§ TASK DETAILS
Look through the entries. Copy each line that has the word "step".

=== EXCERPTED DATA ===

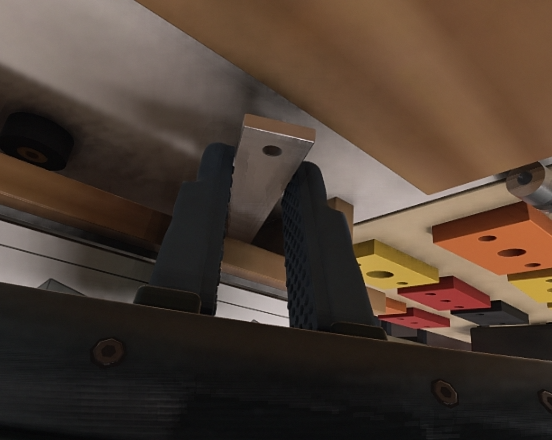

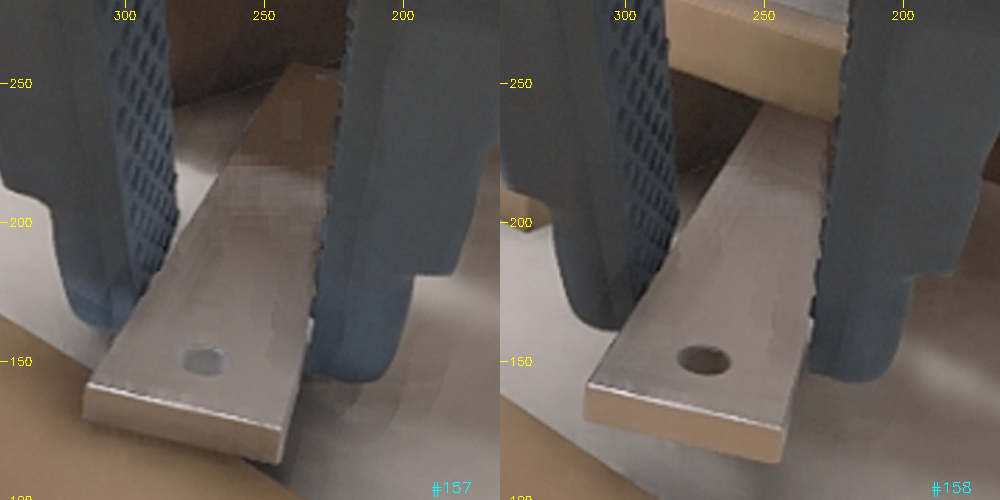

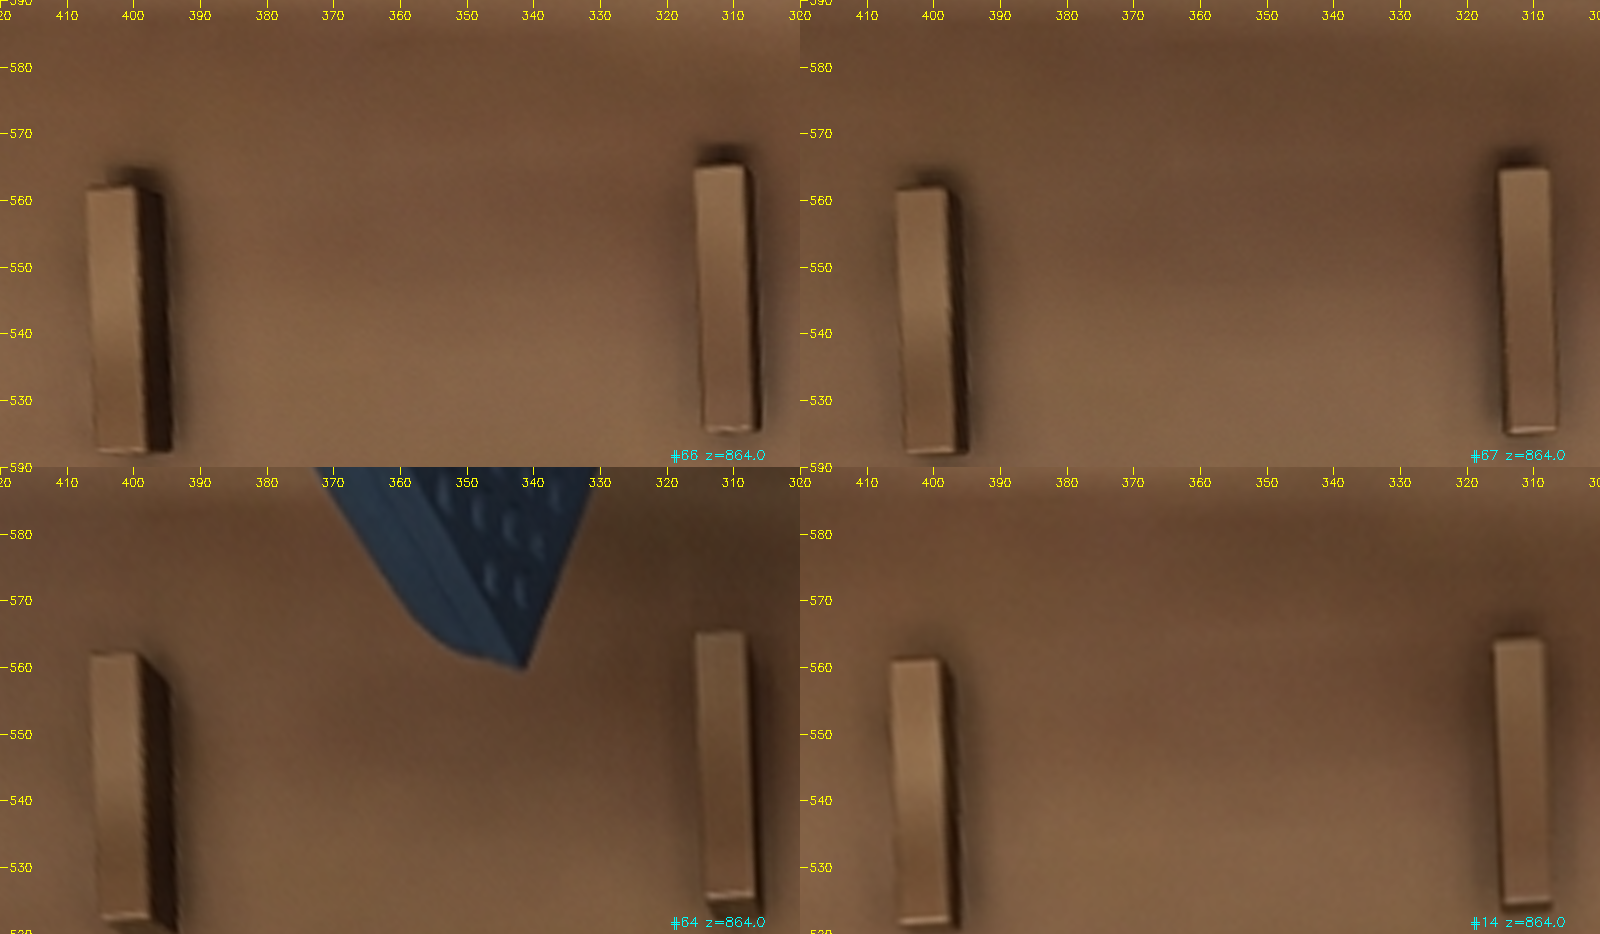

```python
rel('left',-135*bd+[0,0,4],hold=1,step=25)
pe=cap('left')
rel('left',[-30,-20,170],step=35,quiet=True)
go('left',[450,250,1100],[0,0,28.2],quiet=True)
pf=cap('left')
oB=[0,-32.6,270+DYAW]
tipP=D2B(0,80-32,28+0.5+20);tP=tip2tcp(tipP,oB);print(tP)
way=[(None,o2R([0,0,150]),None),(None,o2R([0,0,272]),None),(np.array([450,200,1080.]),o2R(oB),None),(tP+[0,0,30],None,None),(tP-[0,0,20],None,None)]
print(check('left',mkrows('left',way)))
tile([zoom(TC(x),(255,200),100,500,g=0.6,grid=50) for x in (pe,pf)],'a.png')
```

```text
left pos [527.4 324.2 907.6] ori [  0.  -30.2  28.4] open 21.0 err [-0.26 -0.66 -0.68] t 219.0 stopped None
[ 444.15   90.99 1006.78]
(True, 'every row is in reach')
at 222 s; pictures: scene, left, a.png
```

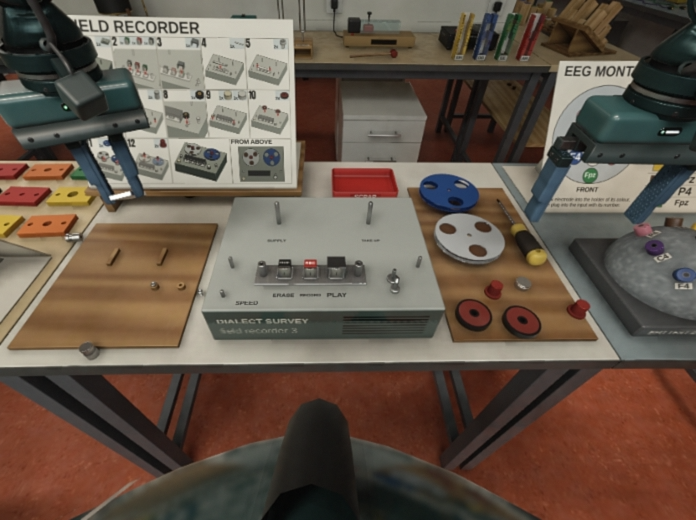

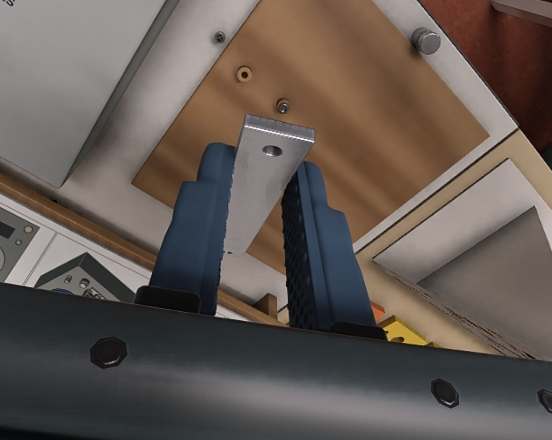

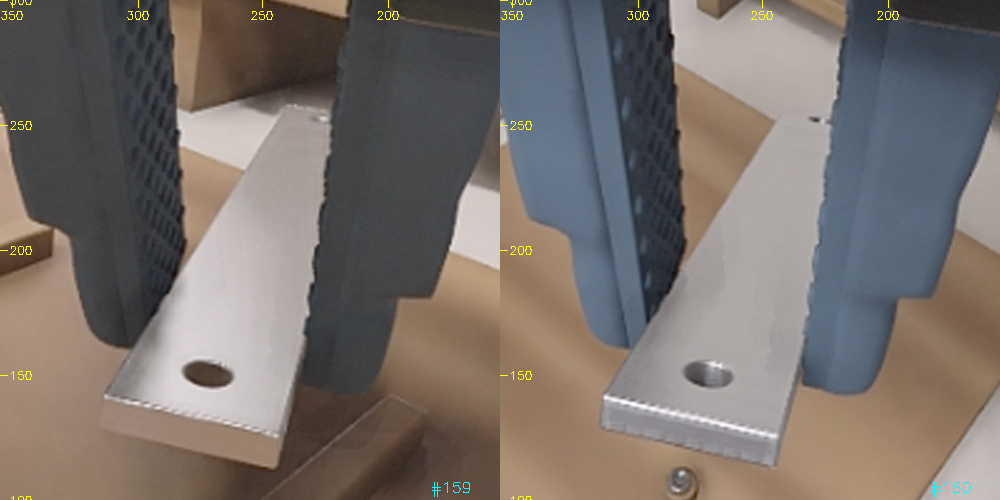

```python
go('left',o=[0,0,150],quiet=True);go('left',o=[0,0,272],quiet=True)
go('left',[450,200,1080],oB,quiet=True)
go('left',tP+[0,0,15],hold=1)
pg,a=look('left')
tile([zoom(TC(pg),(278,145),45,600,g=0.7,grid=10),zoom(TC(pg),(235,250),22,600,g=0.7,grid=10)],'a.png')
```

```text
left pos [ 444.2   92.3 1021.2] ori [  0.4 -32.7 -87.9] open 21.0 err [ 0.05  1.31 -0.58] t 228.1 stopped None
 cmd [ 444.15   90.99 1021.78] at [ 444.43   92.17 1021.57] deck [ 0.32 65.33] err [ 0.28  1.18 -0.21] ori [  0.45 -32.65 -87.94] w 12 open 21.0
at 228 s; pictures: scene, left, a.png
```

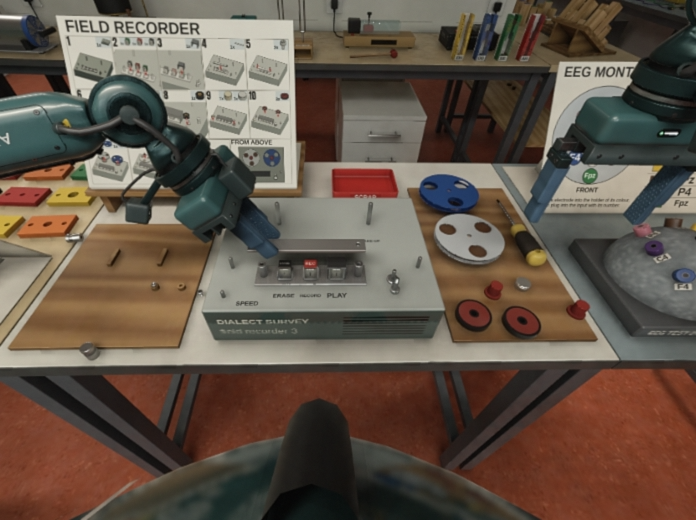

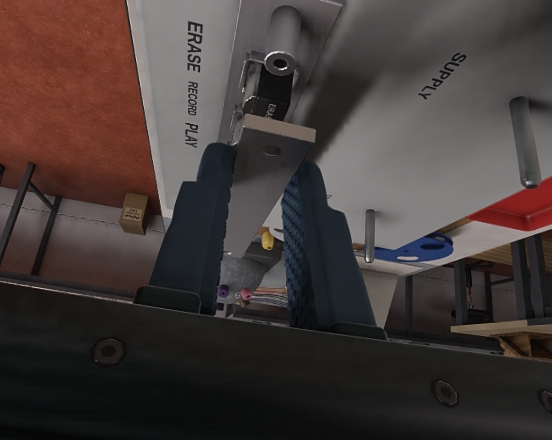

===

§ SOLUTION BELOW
rel('left',-135*bd+[0,0,4],hold=1,step=25)
rel('left',[-30,-20,170],step=35,quiet=True)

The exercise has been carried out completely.